Turfgrass is increasingly widespread in urban areas and covers 1.9 percent of land in the continental U.S., making it the most common irrigated crop.
In the study, Townsend-Small and colleague Claudia Czimczik analyzed grass in four parks near Irvine, Calif. Each park contained two types of turf: ornamental lawns (picnic areas) that are largely undisturbed, and athletic fields (soccer and baseball) that are trampled and replanted and aerated frequently.
The researchers evaluated soil samples over time to ascertain carbon storage, or sequestration, and they determined nitrous oxide emissions by sampling air above the turf.
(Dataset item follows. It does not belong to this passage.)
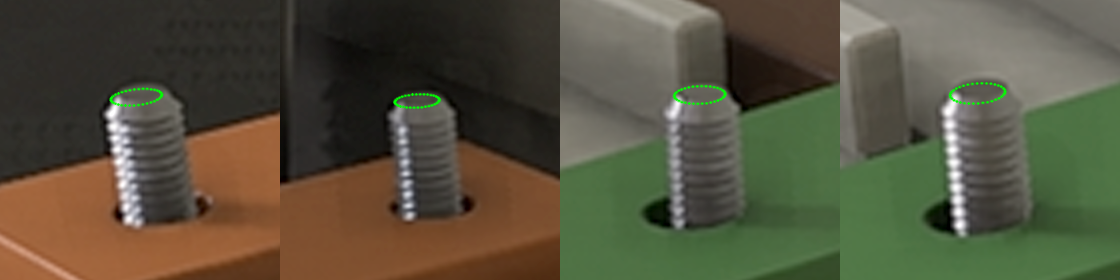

Then they calculated carbon dioxide emissions resulting from fuel consumption, irrigation and fertilizer production using information about lawn upkeep from park officials and contractors.
The study showed that nitrous oxide emissions from lawns were comparable to those found in agricultural farms, which are among the largest emitters of nitrous oxide globally.
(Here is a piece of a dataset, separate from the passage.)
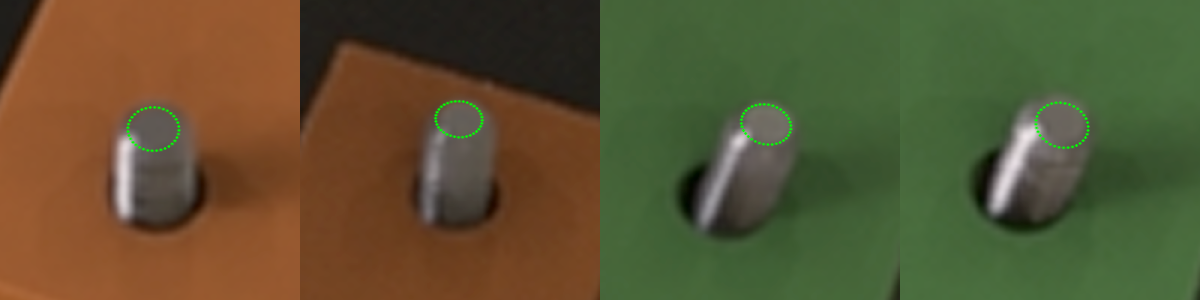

In ornamental lawns, nitrous oxide emissions from fertilization offset just 10 percent to 30 percent of carbon sequestration. But fossil fuel consumption for management, the researchers calculated, released almost as much or more carbon dioxide than the plots could take up, depending on management intensity. Athletic fields fared even worse, because – due to soil disruption by tilling and resodding – they didn’t trap nearly as much carbon as ornamental grass but required the same emissions-producing care.
“It’s unlikely for these lawns to act as net greenhouse gas sinks because too much energy is used to maintain them,” Townsend-Small says.
Previous studies have documented lawns storing carbon, but this research was the first to compare carbon sequestration to nitrous oxide and carbon dioxide emissions from lawn grooming practices.
The UCI study was supported by the Kearney Foundation of Soil Science and the U.S. Department of Agriculture.